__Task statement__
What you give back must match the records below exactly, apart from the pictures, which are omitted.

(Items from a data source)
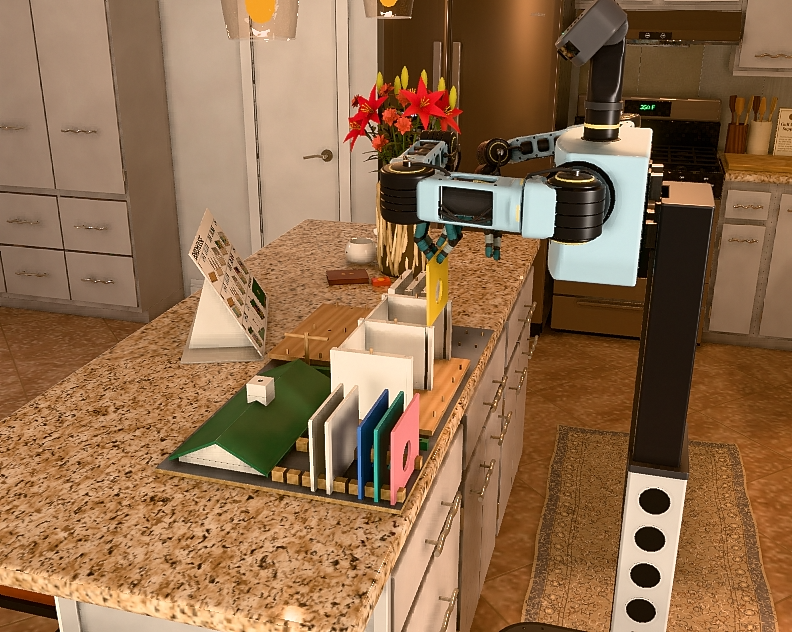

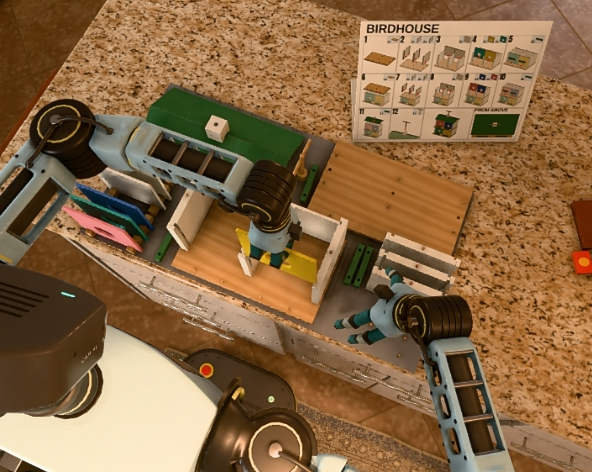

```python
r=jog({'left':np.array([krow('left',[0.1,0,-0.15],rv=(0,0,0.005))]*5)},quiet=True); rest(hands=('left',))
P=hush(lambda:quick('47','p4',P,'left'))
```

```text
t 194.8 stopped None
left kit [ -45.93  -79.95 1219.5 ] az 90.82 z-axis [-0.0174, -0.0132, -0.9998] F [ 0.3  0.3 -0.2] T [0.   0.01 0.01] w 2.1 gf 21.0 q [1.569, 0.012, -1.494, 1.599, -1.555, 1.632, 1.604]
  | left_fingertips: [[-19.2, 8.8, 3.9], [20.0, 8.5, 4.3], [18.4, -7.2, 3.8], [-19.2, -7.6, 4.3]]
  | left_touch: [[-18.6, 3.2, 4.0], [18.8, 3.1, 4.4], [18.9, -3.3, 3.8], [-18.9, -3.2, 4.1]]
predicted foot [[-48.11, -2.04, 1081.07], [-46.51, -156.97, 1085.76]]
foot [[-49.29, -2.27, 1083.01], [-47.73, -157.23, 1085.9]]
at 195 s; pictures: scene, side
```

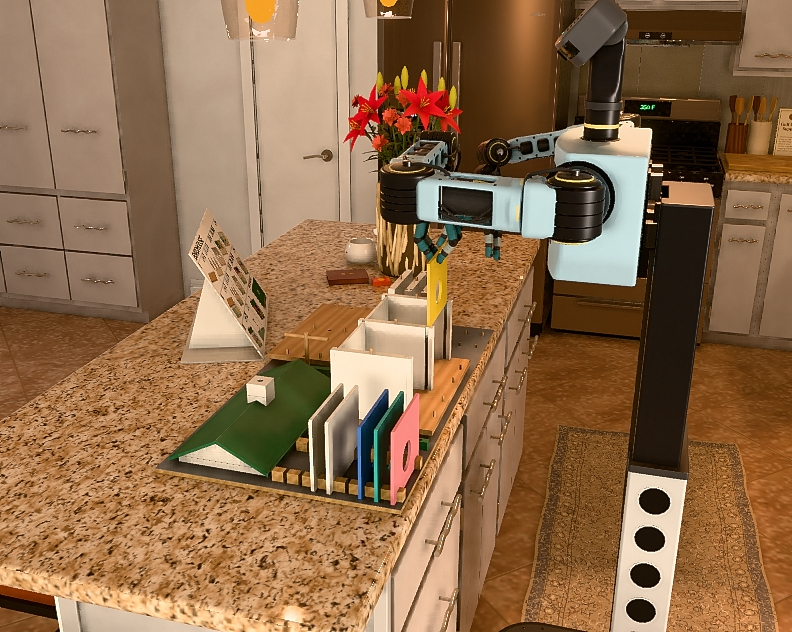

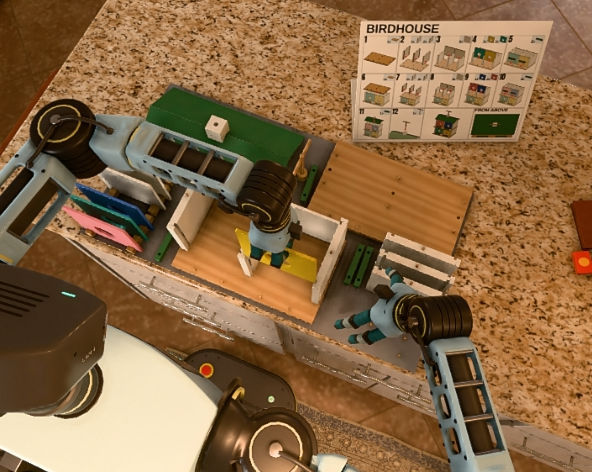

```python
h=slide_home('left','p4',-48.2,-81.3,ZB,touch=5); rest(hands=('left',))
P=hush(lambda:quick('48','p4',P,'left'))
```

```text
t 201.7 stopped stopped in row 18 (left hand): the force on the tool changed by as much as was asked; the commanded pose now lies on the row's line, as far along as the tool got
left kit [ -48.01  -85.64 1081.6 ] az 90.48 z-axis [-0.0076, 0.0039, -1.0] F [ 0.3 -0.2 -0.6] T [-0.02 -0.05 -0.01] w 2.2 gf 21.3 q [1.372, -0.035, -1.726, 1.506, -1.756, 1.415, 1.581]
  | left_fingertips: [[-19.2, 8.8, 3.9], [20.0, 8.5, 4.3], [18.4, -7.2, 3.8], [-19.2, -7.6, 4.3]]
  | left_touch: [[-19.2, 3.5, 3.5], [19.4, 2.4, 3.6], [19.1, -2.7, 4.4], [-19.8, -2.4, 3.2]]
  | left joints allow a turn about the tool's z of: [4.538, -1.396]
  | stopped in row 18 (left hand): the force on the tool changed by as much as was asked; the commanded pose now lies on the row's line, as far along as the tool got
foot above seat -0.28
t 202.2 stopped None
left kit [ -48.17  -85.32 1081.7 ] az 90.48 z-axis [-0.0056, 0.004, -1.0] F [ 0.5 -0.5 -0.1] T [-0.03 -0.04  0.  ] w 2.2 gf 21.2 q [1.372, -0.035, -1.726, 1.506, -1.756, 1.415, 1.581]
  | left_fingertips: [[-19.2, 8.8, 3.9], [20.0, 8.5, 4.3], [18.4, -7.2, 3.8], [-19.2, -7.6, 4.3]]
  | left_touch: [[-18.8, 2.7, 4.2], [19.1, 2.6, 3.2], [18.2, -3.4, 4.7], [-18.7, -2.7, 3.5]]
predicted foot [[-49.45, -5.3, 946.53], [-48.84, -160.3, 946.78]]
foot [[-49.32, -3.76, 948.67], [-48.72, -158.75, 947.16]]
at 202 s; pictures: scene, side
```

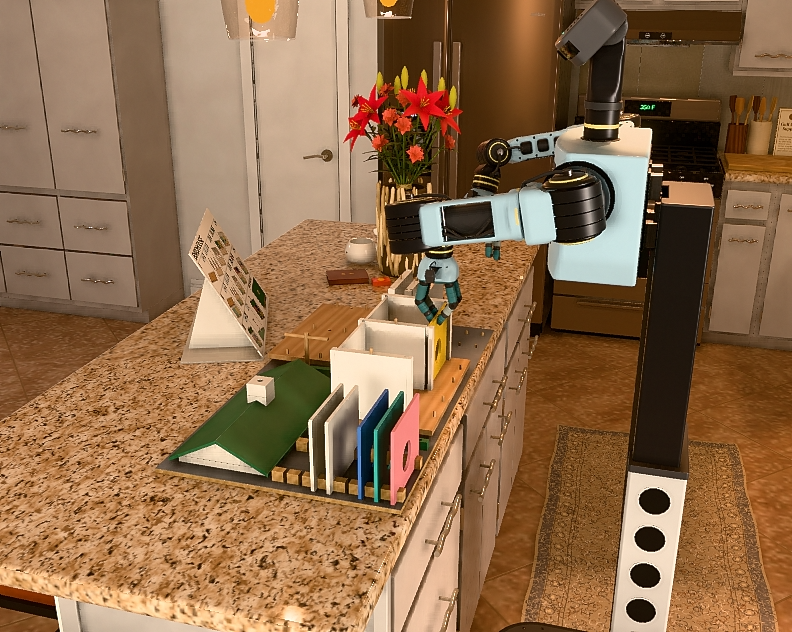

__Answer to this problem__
```python
r=jog({'left':np.array([krow('left',[0.1,0,-0.15],rv=(0,0,0.005))]*5)},quiet=True); rest(hands=('left',))
P=hush(lambda:quick('47','p4',P,'left'))
```

```text
t 194.8 stopped None
left kit [ -45.93  -79.95 1219.5 ] az 90.82 z-axis [-0.0174, -0.0132, -0.9998] F [ 0.3  0.3 -0.2] T [0.   0.01 0.01] w 2.1 gf 21.0 q [1.569, 0.012, -1.494, 1.599, -1.555, 1.632, 1.604]
  | left_fingertips: [[-19.2, 8.8, 3.9], [20.0, 8.5, 4.3], [18.4, -7.2, 3.8], [-19.2, -7.6, 4.3]]
  | left_touch: [[-18.6, 3.2, 4.0], [18.8, 3.1, 4.4], [18.9, -3.3, 3.8], [-18.9, -3.2, 4.1]]
predicted foot [[-48.11, -2.04, 1081.07], [-46.51, -156.97, 1085.76]]
foot [[-49.29, -2.27, 1083.01], [-47.73, -157.23, 1085.9]]
at 195 s; pictures: scene, side
```



```python
h=slide_home('left','p4',-48.2,-81.3,ZB,touch=5); rest(hands=('left',))
P=hush(lambda:quick('48','p4',P,'left'))
```

```text
t 201.7 stopped stopped in row 18 (left hand): the force on the tool changed by as much as was asked; the commanded pose now lies on the row's line, as far along as the tool got
left kit [ -48.01  -85.64 1081.6 ] az 90.48 z-axis [-0.0076, 0.0039, -1.0] F [ 0.3 -0.2 -0.6] T [-0.02 -0.05 -0.01] w 2.2 gf 21.3 q [1.372, -0.035, -1.726, 1.506, -1.756, 1.415, 1.581]
  | left_fingertips: [[-19.2, 8.8, 3.9], [20.0, 8.5, 4.3], [18.4, -7.2, 3.8], [-19.2, -7.6, 4.3]]
  | left_touch: [[-19.2, 3.5, 3.5], [19.4, 2.4, 3.6], [19.1, -2.7, 4.4], [-19.8, -2.4, 3.2]]
  | left joints allow a turn about the tool's z of: [4.538, -1.396]
  | stopped in row 18 (left hand): the force on the tool changed by as much as was asked; the commanded pose now lies on the row's line, as far along as the tool got
foot above seat -0.28
t 202.2 stopped None
left kit [ -48.17  -85.32 1081.7 ] az 90.48 z-axis [-0.0056, 0.004, -1.0] F [ 0.5 -0.5 -0.1] T [-0.03 -0.04  0.  ] w 2.2 gf 21.2 q [1.372, -0.035, -1.726, 1.506, -1.756, 1.415, 1.581]
  | left_fingertips: [[-19.2, 8.8, 3.9], [20.0, 8.5, 4.3], [18.4, -7.2, 3.8], [-19.2, -7.6, 4.3]]
  | left_touch: [[-18.8, 2.7, 4.2], [19.1, 2.6, 3.2], [18.2, -3.4, 4.7], [-18.7, -2.7, 3.5]]
predicted foot [[-49.45, -5.3, 946.53], [-48.84, -160.3, 946.78]]
foot [[-49.32, -3.76, 948.67], [-48.72, -158.75, 947.16]]
at 202 s; pictures: scene, side
```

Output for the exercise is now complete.